Agora eu não preciso me envergonhar toda vez que falar sobre o Porão do Rock porque perdi a virgindade ontem, no primeiro dia da 16ª edição do evento, que este ano acontece no estacionamento do Mané Garrincha. Nunca fui por falta de tempo, de oportunidade, de entusiasmo mesmo.
Bom, já digo logo de cara que a experiência não foi das melhores. Mas também não foi das piores. Diria que foi no mínimo acidental e, em alguns casos, recheadas de agradáveis e momentâneas surpresas. E tudo por conta do que o meu amigo Pedrão classificou, oportunamente, de “criaturas peterpanescas”. Sim, aqueles adolescentes jovens de verdade que, junto com aqueles adolescentes velhos de mentiras – enfim, os vovôs com síndrome de James Dean que -, uma vez na vida colocam suas camisetas de roqueiros ocasionais fedendo à naftalina como se fossem uniformes juvenis para tirar onde de rebelde sem causa. Nem que seja por uma noite ou como diria o Renato Russo naquela canção: “Só por hoje”. Puro e simplesmente comportamento condicionado, digno de estudo acadêmico.
E ontem o que mais tinha no Porão do Rock eram essas figuras caricatas e foi justamente de uma delas que ganhei uma “voadeira telequete” que fui parar longe.
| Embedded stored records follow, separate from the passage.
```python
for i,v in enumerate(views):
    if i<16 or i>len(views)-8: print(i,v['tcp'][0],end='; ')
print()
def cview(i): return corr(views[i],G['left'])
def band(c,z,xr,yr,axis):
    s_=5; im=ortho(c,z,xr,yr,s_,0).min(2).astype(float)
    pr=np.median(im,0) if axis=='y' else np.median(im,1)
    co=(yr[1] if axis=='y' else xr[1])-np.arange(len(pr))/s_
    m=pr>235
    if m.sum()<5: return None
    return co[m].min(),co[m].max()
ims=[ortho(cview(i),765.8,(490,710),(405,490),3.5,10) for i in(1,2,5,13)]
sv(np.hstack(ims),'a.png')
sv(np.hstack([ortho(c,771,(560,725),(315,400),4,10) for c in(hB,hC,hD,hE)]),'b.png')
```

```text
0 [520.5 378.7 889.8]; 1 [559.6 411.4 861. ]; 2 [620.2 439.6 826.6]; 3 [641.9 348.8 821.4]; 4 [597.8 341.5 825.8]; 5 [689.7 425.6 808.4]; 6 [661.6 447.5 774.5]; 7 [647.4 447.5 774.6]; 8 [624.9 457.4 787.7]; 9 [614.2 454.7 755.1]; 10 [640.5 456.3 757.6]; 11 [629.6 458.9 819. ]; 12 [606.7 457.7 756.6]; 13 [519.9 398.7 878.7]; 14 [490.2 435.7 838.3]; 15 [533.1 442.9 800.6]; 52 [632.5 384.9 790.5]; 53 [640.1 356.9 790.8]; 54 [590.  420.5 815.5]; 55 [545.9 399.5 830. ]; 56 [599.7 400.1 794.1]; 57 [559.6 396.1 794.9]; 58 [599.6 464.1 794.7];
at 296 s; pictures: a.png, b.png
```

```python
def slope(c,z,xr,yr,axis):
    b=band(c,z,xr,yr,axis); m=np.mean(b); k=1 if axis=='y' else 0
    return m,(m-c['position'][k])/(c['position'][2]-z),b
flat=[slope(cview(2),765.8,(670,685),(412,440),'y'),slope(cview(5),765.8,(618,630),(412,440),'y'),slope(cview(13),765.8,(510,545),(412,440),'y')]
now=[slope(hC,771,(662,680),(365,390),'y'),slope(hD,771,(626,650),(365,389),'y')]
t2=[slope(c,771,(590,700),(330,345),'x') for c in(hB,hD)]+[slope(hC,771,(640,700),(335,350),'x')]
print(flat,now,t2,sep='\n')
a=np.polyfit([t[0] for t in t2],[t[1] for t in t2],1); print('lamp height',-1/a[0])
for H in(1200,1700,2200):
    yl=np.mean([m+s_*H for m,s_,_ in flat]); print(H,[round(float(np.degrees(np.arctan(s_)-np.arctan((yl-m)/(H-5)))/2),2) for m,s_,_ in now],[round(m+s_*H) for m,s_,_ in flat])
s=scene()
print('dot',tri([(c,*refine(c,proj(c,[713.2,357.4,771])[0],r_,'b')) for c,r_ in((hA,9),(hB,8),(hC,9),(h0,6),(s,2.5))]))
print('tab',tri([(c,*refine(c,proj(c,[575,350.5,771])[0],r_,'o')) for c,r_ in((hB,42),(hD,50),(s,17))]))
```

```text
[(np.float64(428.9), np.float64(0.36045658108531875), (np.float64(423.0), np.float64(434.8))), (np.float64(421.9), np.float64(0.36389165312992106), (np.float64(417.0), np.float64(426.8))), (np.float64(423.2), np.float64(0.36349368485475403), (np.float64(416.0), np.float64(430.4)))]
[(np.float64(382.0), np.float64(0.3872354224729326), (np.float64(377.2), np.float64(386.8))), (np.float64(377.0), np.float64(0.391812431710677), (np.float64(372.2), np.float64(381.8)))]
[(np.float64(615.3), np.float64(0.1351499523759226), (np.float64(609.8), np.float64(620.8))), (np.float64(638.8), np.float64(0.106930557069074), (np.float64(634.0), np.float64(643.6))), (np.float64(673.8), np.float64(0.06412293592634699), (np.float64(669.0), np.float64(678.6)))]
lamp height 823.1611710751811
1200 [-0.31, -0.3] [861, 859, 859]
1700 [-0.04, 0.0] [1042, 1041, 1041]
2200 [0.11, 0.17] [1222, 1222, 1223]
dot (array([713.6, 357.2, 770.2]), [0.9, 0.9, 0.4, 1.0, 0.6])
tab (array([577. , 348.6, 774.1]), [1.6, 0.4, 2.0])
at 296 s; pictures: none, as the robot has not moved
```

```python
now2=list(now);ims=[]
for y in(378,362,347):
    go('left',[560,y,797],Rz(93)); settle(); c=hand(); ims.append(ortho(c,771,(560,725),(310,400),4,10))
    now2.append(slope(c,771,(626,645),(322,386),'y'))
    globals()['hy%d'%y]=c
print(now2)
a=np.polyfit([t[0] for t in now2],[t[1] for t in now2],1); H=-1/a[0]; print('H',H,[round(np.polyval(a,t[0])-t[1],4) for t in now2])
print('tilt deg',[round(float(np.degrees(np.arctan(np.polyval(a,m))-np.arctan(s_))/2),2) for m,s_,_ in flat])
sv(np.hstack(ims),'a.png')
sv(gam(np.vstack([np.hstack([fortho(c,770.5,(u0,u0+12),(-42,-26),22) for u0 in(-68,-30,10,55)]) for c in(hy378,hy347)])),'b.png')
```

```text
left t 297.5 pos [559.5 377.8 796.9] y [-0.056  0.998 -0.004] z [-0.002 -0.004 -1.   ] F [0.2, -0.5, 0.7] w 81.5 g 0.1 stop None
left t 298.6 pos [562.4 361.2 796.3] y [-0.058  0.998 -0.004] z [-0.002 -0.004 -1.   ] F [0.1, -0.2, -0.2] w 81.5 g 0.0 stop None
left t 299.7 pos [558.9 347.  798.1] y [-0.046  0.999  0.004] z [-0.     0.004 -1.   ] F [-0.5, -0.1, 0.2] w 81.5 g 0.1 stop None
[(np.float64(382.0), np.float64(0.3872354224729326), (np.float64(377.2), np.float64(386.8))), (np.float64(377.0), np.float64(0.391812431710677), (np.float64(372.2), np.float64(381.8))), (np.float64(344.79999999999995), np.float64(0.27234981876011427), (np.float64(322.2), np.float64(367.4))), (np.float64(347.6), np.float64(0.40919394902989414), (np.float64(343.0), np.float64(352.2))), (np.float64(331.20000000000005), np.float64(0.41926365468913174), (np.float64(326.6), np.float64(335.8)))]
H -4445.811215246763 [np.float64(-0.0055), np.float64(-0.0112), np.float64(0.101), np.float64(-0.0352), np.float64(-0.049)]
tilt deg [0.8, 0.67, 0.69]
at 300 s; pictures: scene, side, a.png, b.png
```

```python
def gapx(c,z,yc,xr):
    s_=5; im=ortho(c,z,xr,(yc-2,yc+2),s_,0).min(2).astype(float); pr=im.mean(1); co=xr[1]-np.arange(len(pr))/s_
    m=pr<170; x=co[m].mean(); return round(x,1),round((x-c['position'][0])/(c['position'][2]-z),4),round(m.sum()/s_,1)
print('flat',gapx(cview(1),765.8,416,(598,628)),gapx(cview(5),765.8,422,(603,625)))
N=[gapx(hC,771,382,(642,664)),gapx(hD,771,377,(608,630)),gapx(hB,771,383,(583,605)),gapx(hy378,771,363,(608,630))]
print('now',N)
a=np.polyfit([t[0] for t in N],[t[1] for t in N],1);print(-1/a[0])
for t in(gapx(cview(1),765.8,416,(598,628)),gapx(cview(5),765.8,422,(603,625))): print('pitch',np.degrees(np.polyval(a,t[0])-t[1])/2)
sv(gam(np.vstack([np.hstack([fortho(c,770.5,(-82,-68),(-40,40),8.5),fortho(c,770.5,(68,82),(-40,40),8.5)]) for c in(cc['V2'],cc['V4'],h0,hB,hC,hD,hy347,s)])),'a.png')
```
A pancada foi tão forte que pensei que tinha quebrado uma costela e saltei alto como num desenho animado.
O debilóide autista, no auge de sua euforia “peterpanesca”, provavelmente com o rabo cheio de cachaça, estava brincando com os amigos da “dança da porrada” – aquela em que uma turma acéfala dança saltando socando e empurrando uns aos outros – e nem se deu conta do que aconteceu. Quando a fixa caiu para ele, o boboca teve coragem de pedir desculpas e eu só não dei um caratê nele porque não estava com o rabo cheio de cachaça também. Do contrário teria apanhado até morrer.
Resumo do rock: fiquei com os nervos tão abalados com o episódio que depois topava com todo mundo que entrava na minha frente. Definitivamente estou velho para essas coisas. O estresse foi grande que nem reparei direito nas “metal babies” que passavam aqui e acolá, quase todas com alfinetes na orelha, no nariz e nos olhos, uma visão do inferno.
Quando o susto passou, relembrei dos meus tempos de Bizz ouvindo o som furioso dos capixabas do Dead Fish, o cover honesto dos argentinos metaleiros do Banda de la Morte tocando I wanna be your dog (Stooges), a nostalgia oitentista dos paulistas do Nem Liminha ouviu, a gostosinha vocalista do Leela, enfim, da irreverência do vocalista do Matanza com sua persona Viking.
Mas, como grande parte da garotada nova e velha que estava lá, eu aguardava, não tão ansioso assim, pela principal atração da noite, os meninos do Capital Inicial que, gostem ou não, foram profissionais em cima do palco e agitou o público com canções novas, hinos clássicos de bandas ícones da cidade como Raimundos e Legião Urbana, além de um cover competente do Dinho de White Stripes.
“Galera, pau no cú para esses políticos do Brasil”, disse o inquieto e carismático vocalista do Capital Inicial, dando os dois dedos para cima, nariz de palhaço na cara.
Com certeza não foi o melhor show do Capital Inicial que já fui, mas tudo bem, de graça até injeção na testa. Na próxima edição do Porão do Rock vou tirar minha fantasia do Peter Pan ou do Capitão Gancho do armário. Ou melhor. Na próxima edição do PDR vou de fadinha Sininho. Com piercing no nariz e tudo.